"I had heard about you from others," she answered, in a confused tone, averting her face from him. "I—I have a horror of people who drink. I had seen things about you in the papers——"
"Oh, I don't pretend to be a saint!" he broke in. "My life is my own—it's of no value to any one but myself; and what I do with it is no one's concern but my own. My flawless cousin is perpetually playing guardian angel to me. It is a part he enjoys, and he ought to be grateful to me for providing employment for him in that capacity."
"It is your paltry sneers about your cousin that make me dislike you, Mr. Armstrong!" Laline flashed out at last. "I am not one of the women who care for dissipated heroes or who believe in the love of reformed rakes; and I see nothing to sneer at in the unselfish goodness of an honourable man towards an ungrateful relative. The sneers and sarcasm, to my mind, should be for the man who deliberately indulges in degrading vices and then poses as unloved and misunderstood because well-conducted people have no wish to know him."
Just for one second a look of furious anger shot from Wallace's eyes. Then he turned humble again.
"I beg your pardon," he said, "for seeming to disparage my cousin. But why should he have everything and I nothing? Is it not enough to be accepted as my uncle's heir—to be rich, successful, and popular, and a partner in one of the finest businesses in London—but he must also have the love of one of the best and purest and most beautiful of women? Why should he have everything and I nothing? In this very house, every corner of which I knew as a boy, I have had for weeks and months past to slink about like a hunted thief, flying from the man who should by rights stand to me in the place of a father. I have been allowed here on sufferance by my cousin and the butler, who take it upon them to lock up everything but tea and soda-water while I am about, and who watch me as though I were a dangerous wild beast. Do you think such treatment tends to sweeten a man's disposition or to make him think better of his fellow-creatures?"
"You did not look, when I entered, as though you were here on sufferance, or as if you greatly feared being found here by Mr. Wallace," Laline remarked, coldly.

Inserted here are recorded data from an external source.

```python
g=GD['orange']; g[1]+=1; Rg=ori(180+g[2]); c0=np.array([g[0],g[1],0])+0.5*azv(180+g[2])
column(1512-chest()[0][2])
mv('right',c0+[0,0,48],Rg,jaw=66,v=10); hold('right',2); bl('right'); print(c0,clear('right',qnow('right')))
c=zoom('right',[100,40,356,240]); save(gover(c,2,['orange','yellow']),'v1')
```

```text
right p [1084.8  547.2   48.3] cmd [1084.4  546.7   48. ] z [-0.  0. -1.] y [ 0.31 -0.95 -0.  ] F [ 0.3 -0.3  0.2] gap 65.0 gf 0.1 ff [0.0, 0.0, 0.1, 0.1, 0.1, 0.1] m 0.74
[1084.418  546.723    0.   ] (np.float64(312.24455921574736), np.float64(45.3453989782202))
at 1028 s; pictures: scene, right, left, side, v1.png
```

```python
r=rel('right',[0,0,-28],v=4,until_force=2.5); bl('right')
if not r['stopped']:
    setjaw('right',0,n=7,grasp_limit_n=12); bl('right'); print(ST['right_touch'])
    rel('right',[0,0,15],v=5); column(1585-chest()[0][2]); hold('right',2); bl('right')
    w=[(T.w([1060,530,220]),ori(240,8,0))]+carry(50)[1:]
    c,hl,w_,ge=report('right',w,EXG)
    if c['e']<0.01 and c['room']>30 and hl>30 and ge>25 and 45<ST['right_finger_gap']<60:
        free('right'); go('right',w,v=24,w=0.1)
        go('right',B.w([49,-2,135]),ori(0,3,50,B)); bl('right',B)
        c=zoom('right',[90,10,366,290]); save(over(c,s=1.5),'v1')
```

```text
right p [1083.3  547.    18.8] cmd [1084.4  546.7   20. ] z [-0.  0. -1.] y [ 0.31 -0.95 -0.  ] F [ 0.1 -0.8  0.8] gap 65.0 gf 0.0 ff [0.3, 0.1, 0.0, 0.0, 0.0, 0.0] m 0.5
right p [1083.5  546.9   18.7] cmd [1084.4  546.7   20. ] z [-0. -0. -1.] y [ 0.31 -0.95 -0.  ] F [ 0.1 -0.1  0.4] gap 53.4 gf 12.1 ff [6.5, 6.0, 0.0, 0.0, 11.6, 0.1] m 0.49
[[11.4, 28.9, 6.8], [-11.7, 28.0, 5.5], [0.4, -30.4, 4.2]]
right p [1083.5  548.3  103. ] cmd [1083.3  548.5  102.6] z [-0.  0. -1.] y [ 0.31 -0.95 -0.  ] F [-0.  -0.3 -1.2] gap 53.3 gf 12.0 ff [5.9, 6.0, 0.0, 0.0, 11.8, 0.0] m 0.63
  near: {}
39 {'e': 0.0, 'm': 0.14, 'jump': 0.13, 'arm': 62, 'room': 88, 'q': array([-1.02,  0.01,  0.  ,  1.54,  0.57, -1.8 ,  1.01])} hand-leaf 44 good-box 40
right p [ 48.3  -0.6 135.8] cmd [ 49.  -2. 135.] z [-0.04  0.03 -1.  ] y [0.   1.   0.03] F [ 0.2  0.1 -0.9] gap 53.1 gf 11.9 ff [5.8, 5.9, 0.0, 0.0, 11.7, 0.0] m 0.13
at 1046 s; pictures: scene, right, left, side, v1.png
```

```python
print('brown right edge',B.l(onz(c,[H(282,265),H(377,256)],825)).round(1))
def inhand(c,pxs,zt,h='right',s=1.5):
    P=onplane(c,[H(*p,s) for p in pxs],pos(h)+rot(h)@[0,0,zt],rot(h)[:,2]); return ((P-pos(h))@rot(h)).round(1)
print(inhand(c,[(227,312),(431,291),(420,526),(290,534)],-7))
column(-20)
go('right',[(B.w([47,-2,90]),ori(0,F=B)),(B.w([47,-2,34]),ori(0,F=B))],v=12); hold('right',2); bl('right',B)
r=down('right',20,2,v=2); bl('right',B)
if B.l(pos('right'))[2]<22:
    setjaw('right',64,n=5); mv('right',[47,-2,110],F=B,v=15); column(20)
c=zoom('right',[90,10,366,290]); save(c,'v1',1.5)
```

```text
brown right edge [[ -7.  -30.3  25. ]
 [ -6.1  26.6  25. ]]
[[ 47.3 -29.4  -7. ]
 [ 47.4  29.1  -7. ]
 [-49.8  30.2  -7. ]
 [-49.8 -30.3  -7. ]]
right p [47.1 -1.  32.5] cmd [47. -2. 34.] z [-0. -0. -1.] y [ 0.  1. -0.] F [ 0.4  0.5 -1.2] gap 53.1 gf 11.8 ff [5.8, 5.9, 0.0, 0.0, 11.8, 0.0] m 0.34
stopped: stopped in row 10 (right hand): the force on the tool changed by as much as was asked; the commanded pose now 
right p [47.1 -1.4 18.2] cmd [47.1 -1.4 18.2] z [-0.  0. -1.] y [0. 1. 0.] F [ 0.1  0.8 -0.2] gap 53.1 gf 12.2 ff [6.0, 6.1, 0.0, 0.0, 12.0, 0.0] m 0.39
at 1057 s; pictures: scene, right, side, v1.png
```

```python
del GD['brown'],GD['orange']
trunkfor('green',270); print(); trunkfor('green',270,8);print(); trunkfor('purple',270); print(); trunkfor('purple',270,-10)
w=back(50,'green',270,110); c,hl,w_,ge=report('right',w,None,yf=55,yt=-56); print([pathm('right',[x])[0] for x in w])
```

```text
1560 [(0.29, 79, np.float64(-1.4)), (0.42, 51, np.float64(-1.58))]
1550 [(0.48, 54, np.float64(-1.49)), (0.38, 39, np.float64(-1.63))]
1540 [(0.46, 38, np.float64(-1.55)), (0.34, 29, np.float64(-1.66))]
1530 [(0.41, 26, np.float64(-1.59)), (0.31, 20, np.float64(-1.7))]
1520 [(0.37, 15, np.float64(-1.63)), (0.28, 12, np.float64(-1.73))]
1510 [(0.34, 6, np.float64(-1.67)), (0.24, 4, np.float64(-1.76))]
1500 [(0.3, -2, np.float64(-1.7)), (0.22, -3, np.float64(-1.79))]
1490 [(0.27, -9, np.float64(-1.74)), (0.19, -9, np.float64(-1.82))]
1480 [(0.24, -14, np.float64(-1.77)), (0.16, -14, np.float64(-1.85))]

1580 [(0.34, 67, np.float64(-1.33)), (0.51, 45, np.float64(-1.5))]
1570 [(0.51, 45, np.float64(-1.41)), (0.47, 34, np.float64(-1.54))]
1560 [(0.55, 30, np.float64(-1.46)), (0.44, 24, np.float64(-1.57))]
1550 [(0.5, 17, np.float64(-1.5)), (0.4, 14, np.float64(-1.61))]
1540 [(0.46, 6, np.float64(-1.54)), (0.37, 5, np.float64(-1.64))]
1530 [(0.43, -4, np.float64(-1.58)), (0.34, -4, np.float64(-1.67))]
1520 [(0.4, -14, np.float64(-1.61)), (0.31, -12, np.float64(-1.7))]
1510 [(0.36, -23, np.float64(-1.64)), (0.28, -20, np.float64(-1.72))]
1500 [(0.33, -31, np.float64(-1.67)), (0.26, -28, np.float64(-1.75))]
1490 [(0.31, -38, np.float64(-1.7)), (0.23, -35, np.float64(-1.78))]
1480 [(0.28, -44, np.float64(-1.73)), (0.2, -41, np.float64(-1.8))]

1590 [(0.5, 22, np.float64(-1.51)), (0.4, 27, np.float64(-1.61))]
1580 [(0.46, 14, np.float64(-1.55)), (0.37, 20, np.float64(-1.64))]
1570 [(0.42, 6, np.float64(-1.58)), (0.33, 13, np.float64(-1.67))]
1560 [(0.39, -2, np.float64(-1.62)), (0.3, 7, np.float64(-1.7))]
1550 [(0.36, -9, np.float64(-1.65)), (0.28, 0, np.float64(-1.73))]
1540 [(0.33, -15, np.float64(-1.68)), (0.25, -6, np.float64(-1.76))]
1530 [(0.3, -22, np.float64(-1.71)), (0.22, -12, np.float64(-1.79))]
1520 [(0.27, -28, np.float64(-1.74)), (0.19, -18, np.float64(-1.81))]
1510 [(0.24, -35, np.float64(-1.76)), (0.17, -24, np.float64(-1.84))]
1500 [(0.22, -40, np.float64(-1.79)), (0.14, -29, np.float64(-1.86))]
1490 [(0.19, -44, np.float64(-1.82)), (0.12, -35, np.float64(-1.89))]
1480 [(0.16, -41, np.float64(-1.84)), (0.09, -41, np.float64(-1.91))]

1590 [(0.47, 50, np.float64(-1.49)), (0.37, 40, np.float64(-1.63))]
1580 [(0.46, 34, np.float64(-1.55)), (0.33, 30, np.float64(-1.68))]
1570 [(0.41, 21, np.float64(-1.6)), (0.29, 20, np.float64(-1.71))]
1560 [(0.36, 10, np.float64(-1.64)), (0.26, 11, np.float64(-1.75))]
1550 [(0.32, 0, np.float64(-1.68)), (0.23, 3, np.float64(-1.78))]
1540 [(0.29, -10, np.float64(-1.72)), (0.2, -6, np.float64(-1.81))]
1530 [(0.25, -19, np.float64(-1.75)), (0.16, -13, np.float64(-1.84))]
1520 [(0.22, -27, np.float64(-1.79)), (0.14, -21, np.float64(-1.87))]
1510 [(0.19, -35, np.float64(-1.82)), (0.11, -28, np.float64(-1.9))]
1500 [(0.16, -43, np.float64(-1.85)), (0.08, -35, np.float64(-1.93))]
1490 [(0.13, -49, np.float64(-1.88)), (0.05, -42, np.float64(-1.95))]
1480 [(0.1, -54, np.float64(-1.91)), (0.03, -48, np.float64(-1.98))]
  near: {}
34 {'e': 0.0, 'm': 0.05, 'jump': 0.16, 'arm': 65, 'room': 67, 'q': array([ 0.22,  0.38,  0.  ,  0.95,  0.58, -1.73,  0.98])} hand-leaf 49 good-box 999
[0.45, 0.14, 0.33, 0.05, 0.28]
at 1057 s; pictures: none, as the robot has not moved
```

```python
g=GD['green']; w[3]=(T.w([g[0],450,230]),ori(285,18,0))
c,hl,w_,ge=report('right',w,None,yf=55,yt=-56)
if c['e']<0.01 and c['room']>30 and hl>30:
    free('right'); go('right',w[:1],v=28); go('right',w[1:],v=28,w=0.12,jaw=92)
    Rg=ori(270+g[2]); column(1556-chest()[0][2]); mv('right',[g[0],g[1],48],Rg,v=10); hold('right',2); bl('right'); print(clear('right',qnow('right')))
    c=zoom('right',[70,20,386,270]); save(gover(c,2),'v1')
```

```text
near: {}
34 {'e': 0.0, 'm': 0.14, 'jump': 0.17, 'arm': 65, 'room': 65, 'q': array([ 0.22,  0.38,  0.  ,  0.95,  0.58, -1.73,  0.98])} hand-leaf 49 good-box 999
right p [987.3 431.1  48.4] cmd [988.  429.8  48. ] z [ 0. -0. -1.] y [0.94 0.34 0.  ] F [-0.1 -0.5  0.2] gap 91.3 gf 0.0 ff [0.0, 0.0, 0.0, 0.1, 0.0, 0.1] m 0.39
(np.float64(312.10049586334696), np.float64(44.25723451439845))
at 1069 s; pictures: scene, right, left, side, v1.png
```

"No; but for this immunity I have had to do penance with bell and candle. I was only taken back into favour this morning at Lorin's intervention, and have had to promise and vow unheard-of things in the way of reformation before my uncle would condescend to shake hands with me."
"And it was Lorin who brought the reconciliation about?"
"Oh, Lorin—always Lorin to the fore in good works!" he sneered. "I think in this case it was as a set-off in the ledger of his conscience against having gone for me and called me bad names last night."
"Is it possible you feel no gratitude towards him?"